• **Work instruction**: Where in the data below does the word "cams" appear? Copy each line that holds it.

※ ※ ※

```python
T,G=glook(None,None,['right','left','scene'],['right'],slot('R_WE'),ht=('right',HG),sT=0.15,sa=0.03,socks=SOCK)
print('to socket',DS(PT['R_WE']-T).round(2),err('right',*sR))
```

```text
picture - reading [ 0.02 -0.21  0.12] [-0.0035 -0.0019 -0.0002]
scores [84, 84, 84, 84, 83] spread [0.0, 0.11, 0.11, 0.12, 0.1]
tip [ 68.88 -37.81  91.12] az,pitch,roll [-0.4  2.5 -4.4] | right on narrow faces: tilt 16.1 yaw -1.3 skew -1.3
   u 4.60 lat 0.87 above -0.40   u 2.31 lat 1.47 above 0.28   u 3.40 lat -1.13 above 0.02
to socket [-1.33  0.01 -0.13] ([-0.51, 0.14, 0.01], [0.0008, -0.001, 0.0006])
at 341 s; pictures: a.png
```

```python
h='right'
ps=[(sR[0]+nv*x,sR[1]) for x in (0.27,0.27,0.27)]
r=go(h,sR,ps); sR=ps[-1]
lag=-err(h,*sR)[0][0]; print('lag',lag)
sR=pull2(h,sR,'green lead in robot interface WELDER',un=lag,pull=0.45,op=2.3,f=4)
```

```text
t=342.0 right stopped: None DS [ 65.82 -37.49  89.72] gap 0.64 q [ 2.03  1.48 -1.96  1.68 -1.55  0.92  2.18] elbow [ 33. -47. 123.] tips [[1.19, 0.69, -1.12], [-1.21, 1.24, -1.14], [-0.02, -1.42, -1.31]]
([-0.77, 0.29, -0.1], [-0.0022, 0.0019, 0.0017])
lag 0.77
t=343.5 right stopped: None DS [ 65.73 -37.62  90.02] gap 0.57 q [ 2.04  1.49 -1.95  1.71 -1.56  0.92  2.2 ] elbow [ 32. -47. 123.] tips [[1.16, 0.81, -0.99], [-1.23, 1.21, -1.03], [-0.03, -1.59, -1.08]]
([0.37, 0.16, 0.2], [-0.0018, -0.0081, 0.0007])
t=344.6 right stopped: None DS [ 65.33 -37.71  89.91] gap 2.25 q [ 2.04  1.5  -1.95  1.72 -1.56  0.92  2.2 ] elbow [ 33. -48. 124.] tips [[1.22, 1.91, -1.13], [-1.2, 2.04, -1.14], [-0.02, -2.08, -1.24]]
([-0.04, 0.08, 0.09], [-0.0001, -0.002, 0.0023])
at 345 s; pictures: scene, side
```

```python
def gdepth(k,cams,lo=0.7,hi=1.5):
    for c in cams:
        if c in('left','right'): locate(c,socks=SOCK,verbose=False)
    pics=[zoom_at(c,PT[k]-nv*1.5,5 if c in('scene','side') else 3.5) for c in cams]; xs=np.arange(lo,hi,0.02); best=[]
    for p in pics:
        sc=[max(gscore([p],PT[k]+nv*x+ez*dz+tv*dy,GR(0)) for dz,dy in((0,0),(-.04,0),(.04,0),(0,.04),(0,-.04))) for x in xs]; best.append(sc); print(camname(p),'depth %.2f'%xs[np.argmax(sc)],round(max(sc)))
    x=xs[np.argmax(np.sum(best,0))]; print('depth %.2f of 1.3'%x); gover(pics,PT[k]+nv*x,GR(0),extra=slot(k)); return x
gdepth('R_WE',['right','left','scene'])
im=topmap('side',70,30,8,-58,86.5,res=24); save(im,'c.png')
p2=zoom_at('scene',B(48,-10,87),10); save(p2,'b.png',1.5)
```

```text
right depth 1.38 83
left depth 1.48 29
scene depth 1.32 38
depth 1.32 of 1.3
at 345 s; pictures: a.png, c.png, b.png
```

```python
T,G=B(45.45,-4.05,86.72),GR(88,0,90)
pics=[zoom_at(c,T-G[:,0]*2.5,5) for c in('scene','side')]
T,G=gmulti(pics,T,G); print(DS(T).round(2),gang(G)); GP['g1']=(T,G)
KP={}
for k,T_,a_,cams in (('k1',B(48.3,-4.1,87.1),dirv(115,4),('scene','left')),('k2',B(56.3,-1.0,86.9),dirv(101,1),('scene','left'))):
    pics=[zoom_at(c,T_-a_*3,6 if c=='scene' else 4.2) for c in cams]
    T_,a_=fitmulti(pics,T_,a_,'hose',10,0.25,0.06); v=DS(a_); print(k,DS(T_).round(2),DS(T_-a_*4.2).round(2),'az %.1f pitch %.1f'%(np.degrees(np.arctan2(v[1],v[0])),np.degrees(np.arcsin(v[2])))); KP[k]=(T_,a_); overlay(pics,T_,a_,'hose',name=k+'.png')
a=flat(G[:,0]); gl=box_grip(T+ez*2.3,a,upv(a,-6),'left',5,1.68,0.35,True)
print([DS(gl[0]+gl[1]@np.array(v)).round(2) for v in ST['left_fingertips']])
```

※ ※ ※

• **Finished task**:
def gdepth(k,cams,lo=0.7,hi=1.5):
    for c in cams:
    pics=[zoom_at(c,PT[k]-nv*1.5,5 if c in('scene','side') else 3.5) for c in cams]; xs=np.arange(lo,hi,0.02); best=[]
for k,T_,a_,cams in (('k1',B(48.3,-4.1,87.1),dirv(115,4),('scene','left')),('k2',B(56.3,-1.0,86.9),dirv(101,1),('scene','left'))):
    pics=[zoom_at(c,T_-a_*3,6 if c=='scene' else 4.2) for c in cams]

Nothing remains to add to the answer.